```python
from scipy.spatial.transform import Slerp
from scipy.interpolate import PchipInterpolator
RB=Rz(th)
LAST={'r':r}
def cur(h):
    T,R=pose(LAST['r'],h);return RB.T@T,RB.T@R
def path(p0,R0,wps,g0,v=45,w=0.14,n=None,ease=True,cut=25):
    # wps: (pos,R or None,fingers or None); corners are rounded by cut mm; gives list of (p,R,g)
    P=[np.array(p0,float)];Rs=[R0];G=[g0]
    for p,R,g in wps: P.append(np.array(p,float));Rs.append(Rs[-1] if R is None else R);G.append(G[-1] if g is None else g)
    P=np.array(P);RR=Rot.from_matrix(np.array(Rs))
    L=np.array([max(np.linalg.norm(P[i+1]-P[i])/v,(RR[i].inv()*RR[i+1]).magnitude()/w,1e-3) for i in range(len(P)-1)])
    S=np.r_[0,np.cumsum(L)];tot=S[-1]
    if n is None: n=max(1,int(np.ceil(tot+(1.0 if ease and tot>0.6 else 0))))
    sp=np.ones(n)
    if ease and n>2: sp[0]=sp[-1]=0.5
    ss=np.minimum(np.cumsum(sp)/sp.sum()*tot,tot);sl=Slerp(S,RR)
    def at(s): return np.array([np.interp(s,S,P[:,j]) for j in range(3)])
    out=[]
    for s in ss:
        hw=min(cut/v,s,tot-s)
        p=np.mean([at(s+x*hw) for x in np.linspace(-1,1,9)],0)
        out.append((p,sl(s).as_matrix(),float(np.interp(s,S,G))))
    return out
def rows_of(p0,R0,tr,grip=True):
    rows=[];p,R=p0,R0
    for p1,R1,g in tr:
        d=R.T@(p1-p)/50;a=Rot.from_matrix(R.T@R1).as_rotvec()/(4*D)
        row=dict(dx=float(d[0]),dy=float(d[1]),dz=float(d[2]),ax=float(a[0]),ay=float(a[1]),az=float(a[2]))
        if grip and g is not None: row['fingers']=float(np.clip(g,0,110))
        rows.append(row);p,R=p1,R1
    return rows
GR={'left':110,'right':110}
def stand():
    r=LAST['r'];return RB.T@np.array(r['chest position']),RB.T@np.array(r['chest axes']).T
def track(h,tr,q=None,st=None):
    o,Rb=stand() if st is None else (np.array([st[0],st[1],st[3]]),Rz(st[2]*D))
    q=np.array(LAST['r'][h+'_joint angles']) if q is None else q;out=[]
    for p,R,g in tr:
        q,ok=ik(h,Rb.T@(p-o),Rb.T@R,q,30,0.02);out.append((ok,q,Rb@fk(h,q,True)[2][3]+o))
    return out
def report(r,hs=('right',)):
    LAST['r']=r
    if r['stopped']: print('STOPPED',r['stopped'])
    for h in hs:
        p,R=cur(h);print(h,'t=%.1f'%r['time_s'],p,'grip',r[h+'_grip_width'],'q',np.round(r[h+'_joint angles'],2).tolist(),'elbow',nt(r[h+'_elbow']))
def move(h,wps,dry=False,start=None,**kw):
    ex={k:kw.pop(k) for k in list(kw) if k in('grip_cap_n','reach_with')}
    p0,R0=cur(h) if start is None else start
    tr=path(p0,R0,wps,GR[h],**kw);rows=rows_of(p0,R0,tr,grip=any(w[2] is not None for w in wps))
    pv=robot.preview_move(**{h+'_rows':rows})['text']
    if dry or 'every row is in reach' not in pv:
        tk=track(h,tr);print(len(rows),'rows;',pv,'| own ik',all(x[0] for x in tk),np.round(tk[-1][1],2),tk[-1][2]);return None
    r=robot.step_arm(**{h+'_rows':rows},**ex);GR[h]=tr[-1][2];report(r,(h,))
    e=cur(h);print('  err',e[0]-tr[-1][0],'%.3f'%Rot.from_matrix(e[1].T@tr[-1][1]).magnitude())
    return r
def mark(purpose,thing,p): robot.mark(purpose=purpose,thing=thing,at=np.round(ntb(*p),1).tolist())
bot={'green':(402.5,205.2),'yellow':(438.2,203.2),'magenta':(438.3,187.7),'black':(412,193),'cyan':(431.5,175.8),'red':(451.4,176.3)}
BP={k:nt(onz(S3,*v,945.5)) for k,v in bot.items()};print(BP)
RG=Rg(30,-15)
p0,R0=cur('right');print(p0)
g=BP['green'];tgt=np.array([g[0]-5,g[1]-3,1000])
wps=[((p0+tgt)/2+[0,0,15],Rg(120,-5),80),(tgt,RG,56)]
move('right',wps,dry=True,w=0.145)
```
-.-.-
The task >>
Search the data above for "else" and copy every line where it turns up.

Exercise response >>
    for p,R,g in wps: P.append(np.array(p,float));Rs.append(Rs[-1] if R is None else R);G.append(G[-1] if g is None else g)
    if n is None: n=max(1,int(np.ceil(tot+(1.0 if ease and tot>0.6 else 0))))
    o,Rb=stand() if st is None else (np.array([st[0],st[1],st[3]]),Rz(st[2]*D))
    q=np.array(LAST['r'][h+'_joint angles']) if q is None else q;out=[]
    p0,R0=cur(h) if start is None else start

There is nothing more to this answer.